Julien Taylor nous présente là un travail bien différent de ce qu’il montrait à la galerie Frédéric Moisan (mon billet ici). Il nous livre un travail en grand format sur boite lumineuse, dans le genre photo de mode à 6 000 et 7 000 euros. Il s’agit de photographies réagençant dans le temps et l’espace (comme Iosif Kiraly) des installations d’artistes.

J’avoue que j’ai toujours du mal à comprendre l’inflation dont souffrent certains jeunes photographes sachant que des artistes comme Becher ou Mapplerthorpe, qui ont déjà laissé leur trace dans l’histoire de l’art sont à peine plus cher que ce jeune homme qui n’a encore rien (ou peu) démontré. Ceci dit, la remarque vaut plus généralement pour "le contemporain" où l’échelle de la valeur est passablement malmenée tant il est vrai que n’importe quel ignorant fortuné pourra claquer 10 000 ou 15 000 euros pour une oeuvre colorée contemporaine d’un photographe passé de mode le lendemain. D’un autre côté c’est décoratif alors pourquoi se priver : il y a bien des amateurs de Rolex or et des amateurs de Patek vintage.

Galerie seine 51 – Mr NOBODY – Chantal Thomine Desmazures

La galerie Seine 51 (car située au 51 rue de Seine et ici aussi) montrait le travail de Chantal Thomine Desmazures jusqu’au 28 février dernier.

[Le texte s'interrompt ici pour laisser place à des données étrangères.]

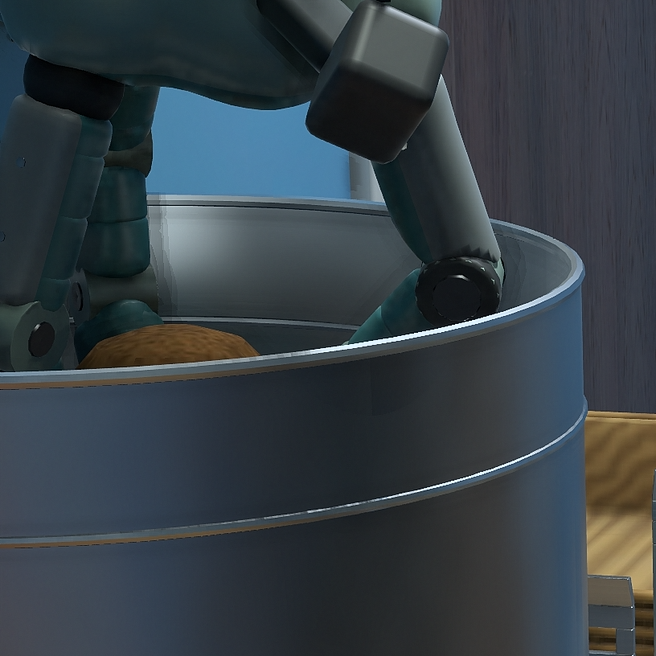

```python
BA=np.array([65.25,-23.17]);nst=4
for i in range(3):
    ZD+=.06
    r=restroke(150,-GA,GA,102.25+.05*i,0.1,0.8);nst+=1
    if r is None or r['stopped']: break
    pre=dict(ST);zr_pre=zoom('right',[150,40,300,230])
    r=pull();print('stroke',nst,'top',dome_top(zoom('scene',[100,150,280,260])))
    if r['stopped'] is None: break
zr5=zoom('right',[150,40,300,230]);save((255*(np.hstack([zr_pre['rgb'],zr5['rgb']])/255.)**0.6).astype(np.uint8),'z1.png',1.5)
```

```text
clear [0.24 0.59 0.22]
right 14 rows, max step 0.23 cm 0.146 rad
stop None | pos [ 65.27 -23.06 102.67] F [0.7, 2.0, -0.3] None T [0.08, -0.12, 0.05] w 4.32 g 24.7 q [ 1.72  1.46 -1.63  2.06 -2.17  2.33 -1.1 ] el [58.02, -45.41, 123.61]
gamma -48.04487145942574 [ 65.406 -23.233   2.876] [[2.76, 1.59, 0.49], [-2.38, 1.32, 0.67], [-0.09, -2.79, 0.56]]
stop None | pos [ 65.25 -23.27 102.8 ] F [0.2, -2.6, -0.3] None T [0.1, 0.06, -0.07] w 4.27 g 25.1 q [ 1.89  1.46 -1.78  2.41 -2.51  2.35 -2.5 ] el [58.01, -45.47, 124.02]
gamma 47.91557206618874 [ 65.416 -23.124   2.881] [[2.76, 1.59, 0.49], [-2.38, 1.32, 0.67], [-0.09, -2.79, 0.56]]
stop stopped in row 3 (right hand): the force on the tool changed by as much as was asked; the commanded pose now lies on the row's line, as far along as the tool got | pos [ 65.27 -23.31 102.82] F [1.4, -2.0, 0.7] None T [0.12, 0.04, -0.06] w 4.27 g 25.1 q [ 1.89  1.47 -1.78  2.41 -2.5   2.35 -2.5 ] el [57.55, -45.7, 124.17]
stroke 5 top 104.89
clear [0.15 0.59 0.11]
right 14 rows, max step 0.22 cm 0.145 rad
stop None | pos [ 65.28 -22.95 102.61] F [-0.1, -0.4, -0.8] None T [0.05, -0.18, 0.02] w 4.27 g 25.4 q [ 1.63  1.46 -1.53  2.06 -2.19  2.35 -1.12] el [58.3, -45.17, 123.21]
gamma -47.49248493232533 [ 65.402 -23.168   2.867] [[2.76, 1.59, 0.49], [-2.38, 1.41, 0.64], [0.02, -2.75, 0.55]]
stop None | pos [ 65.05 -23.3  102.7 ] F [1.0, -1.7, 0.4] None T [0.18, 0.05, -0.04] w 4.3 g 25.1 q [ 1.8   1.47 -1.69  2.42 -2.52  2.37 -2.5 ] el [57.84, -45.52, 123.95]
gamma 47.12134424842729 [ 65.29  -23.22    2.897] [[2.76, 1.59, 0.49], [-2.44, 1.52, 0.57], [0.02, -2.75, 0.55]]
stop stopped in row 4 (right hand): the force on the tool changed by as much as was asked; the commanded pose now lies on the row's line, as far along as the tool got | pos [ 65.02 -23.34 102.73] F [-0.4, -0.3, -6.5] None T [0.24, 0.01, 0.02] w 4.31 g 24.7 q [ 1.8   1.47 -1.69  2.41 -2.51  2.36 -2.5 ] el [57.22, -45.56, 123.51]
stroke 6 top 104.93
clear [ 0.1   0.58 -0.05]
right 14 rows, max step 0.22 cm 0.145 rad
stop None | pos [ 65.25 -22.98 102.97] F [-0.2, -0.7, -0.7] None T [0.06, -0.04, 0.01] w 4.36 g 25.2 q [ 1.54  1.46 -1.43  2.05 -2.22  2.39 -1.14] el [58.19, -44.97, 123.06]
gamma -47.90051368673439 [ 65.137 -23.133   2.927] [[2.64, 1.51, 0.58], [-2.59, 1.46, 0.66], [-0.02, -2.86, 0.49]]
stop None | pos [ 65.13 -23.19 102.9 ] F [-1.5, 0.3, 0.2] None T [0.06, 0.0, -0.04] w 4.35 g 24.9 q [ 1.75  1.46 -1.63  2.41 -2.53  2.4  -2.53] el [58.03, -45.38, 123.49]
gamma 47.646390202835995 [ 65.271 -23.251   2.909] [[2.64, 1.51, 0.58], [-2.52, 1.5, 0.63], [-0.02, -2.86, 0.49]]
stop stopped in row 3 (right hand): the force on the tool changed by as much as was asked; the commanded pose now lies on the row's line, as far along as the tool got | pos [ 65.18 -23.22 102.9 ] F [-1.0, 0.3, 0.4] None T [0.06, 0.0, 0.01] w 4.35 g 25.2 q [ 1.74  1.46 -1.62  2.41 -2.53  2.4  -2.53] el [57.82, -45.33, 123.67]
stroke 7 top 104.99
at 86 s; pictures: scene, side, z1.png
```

La galerie est immense et permettait ainsi un accrochage ambitieux avec une multitude de photographies colorées où l’on sent une même approche esthétique mais aussi une forte hétérogénéité, pour ne pas dire "pas de ligne directrice" dans les sujets montrés. Certes les images sont décoratives et un certain charme un peu suranné se dégage de l’ensemble, un peu comme pour de vieux films en Technicolor mais on reste un peu sur sa faim.

On s’interroge aussi quand même sur la portée de l’exercice. En effet, la photographe à travaillé sur le tournage du film de Jaco van Dormael, Mr. Nobody, dont la sortie est prévue le 27 mai 2009.  Est-ce donc alors une simple recopie, une "pure" création, une cocréation ou une recréation ? Difficile à dire.

Le Monde montre un très joli diaporama ici.